Many of us are disillusioned with the idea of resolutions due to their high failure rates, almost canceling out the idea of creating new resolutions. Human behavior research states that approximately 40% of Americans formally set a New Year’s resolution. Failure rates are not very encouraging either, with approximately 80% of participants failing by the first month.
However, there’s still value in the concept of self-actualization in the new year. The fresh slate of the new year and coining a resolution is almost alluring, with this year marking the turn of the decade into the 2020s. It’s almost a timeless practice, with the first recorded resolutions going back as far as the ancient Babylonian empire. I believe we need to redefine resolutions into habits so that we can increase their accessibility and success rates.
One of the biggest points that I learned in my linguistics class last semester was that words matter. The Sapir-Whorf hypothesis, for example, explains to us that language shapes our perception of our world, and I believe language is a direct cause of why our resolutions fail.
Resolution, by definition, is the firm determination to start or stop something. What is lacking in the term is the journey toward said resolution. Vaguely phrasing our resolutions, for example saying, “This year I’m going to lose weight,” leaves us with no sense of direction.
Many New Year’s resolution articles will advise readers to relabel New Year’s resolutions to goals, but while I do believe goals to be an improvement from the term “resolution,” goals themselves have their own set of problems. Goals tend to be framed very specifically, such as, “Every morning before work, I’m going to go to the gym and run a mile,” but the disillusionment now comes from the required expectation.
Life, as we all know, is never fully predictable. There will be days where we cannot go to the gym due to work or class, days where we go hang out with friends at the mall and splurge on a fit, and days where we decide to eat at the nearby Taco Bell. The connotative meaning of goals disallows us to have breathing room in our often hectic lives. There’s conflicting advice on how to frame New Year’s goals floating around, from going extremely specific to having a “year word” to avoid breaking said goals. Goals, in my opinion, are therefore not the answer to this.
Habits, by definition, are the regular tendency to perform an activity. This solves the problem of implied specificity that goals have, and habits imply an activity that is sufficiently run so it doesn’t feel abstract anymore. Labeling our resolutions as, “I’m going to make a habit out of going to the gym,” leaves us with leg room to deviate from our set resolution and inherently demands a rigid enough schedule that we create a sort of plan.
Ditching the terminology of resolutions and goals for habits elevates us from focusing on the goal and rather places more value on the action. The journey is ultimately what is important when we better ourselves in the new year, so it’s about time we focus more on that process.

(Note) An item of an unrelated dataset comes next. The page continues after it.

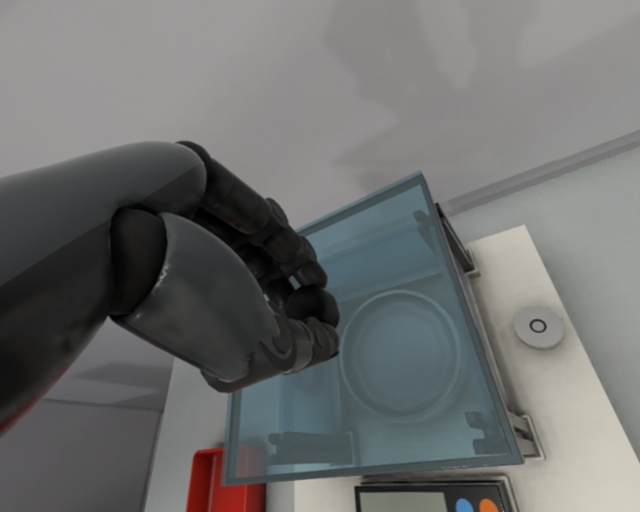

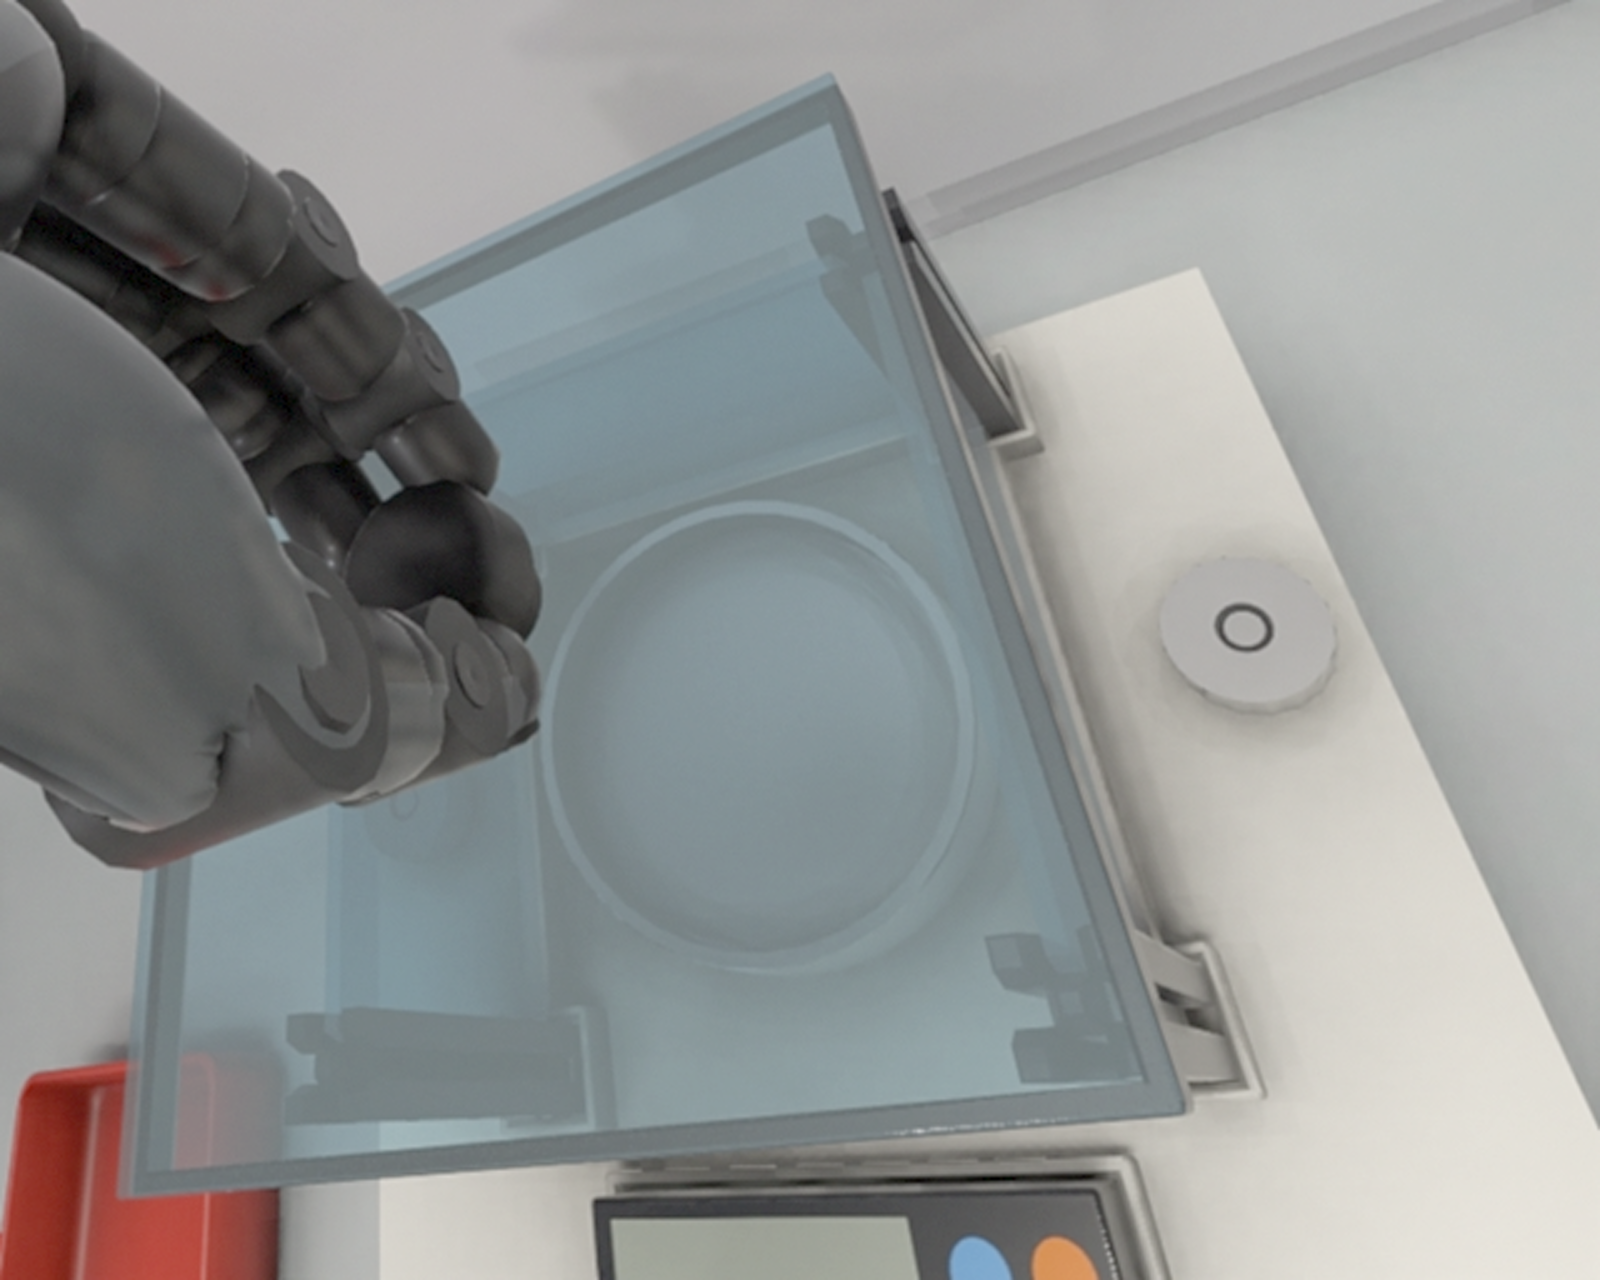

Most importantly, switching from resolutions to habits makes us focus more on the process of self-improvement. Breaking or making a habit is less about creating a new self but about building on and reexamining what already exists. That sparks a reflection on whether our goal comes from personal desire or from what we feel pressured to work on. Are we truly trying to better ourselves, or are we jumping on social norms regarding, for example, our weight? Once we truly find what we want to work on, the journey will not be as difficult to complete.